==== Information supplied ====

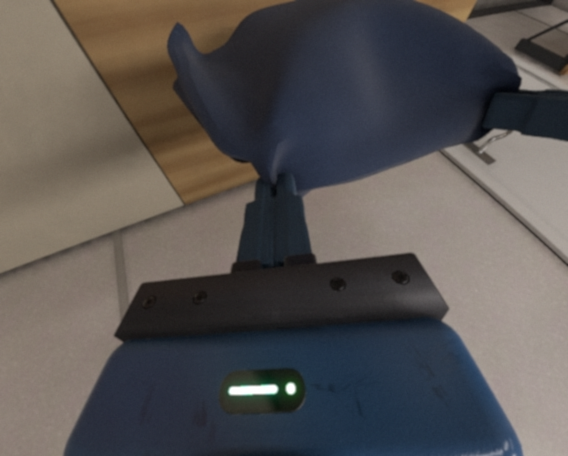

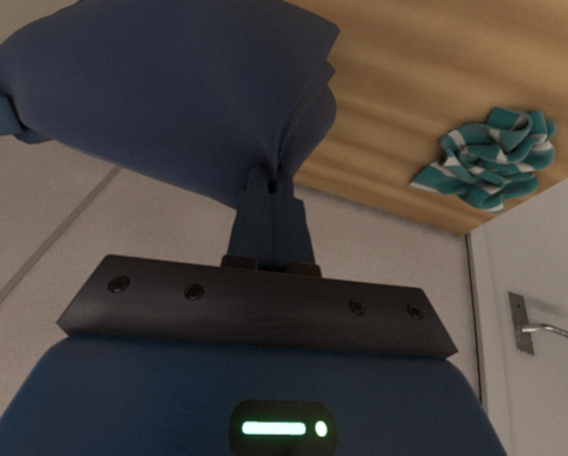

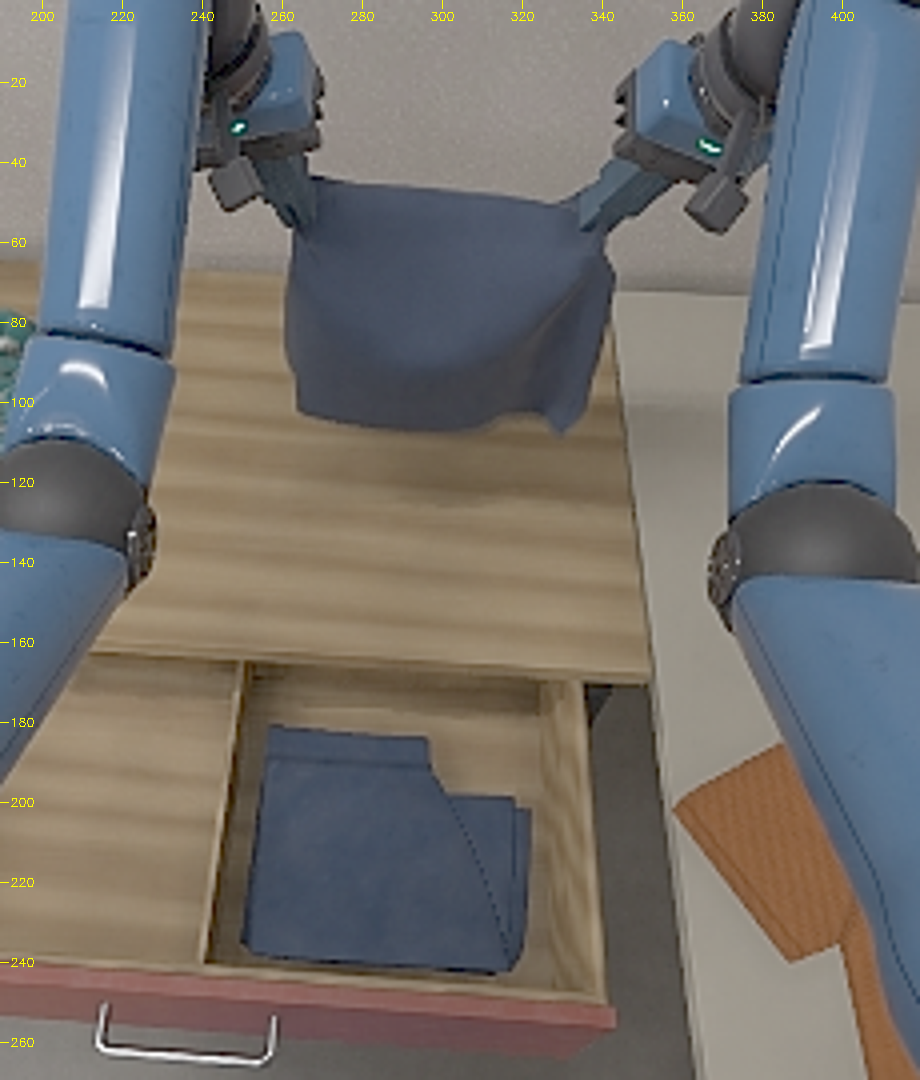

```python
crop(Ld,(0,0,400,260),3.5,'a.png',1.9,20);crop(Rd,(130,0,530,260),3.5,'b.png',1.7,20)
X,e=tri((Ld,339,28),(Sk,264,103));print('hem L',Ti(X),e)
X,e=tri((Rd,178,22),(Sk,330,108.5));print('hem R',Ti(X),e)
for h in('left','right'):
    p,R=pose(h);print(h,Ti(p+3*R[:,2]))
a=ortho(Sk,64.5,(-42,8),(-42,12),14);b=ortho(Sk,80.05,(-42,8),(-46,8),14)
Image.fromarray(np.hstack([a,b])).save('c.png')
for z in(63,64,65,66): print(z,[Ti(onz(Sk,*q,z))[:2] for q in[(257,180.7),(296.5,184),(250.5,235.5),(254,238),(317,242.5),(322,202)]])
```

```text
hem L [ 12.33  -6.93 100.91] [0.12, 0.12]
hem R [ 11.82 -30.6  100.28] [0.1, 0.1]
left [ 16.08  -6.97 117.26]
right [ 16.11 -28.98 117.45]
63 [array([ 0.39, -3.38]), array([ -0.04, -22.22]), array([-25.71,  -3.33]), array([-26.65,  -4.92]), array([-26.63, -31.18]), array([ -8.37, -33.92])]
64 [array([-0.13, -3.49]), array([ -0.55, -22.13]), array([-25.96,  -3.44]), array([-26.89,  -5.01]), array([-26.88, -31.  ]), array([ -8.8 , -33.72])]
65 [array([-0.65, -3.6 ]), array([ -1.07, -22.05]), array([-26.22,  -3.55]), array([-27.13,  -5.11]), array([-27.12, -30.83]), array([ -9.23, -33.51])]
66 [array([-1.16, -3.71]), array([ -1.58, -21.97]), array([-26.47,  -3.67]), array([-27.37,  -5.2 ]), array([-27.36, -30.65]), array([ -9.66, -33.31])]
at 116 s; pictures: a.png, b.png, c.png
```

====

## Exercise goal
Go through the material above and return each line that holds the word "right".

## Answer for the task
for h in('left','right'):
right [ 16.11 -28.98 117.45]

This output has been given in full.